Shannon and Joseph in Far and Away
Tom Cruise and Nicole Kidman escape the tyranny of the intergalactic tyrant Xenu to start a new life as disembodied souls in a Hawaiian volcano… sorry, that's the story of Scientology. Far and Away has a similar plot involving 19th-century Irish peasant/landlord lovers in American exile. It features comforting American creation myths, bare-knuckle boxing and truly excellent Irish accents. They sound like the Clangers. Frankly, I feel like we're letting ourselves down by not taking these accents as a template for all future speaking. That said, Tom Cruise looks far too healthy to be a malnourished Irish peasant. They should have taped a bunch of cats together.

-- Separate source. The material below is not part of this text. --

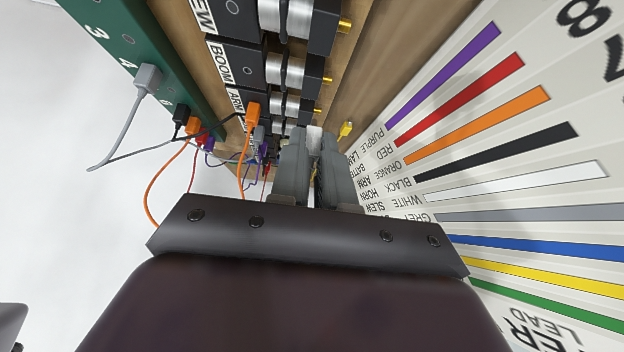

Chief O'Hara from the Batman TV series
Years before David Simon explored the decay of American civil society on The Wire, the creators of Batman did likewise with their depiction of Gotham City as the under-resourced, crime infested fiefdom of a fighty billionaire leather-fetishist. As a young Irish child in the 1980s watching the only American programme RTÉ could afford, it was Police Chief Clancy O'Hara who fired my imagination. "Begorrah!" he'd say and "Saints be praised!" and "Mother Machree!" All phrases I frequently used myself. I found Chief O'Hara's elevation to high office inspiring. Perhaps as an emigrant from these shores I too could rise up the ranks of the US civil service to become a well- paid enabler of a rubber-clad tycoon? And so it came to pass.

The Aliens in Toy Story
Cultish green midgets with funny voices, initially in thrall to a celestial being ("The claw!") but increasingly more influenced by all-American authority figures – the creators of Toy Story certainly have our number.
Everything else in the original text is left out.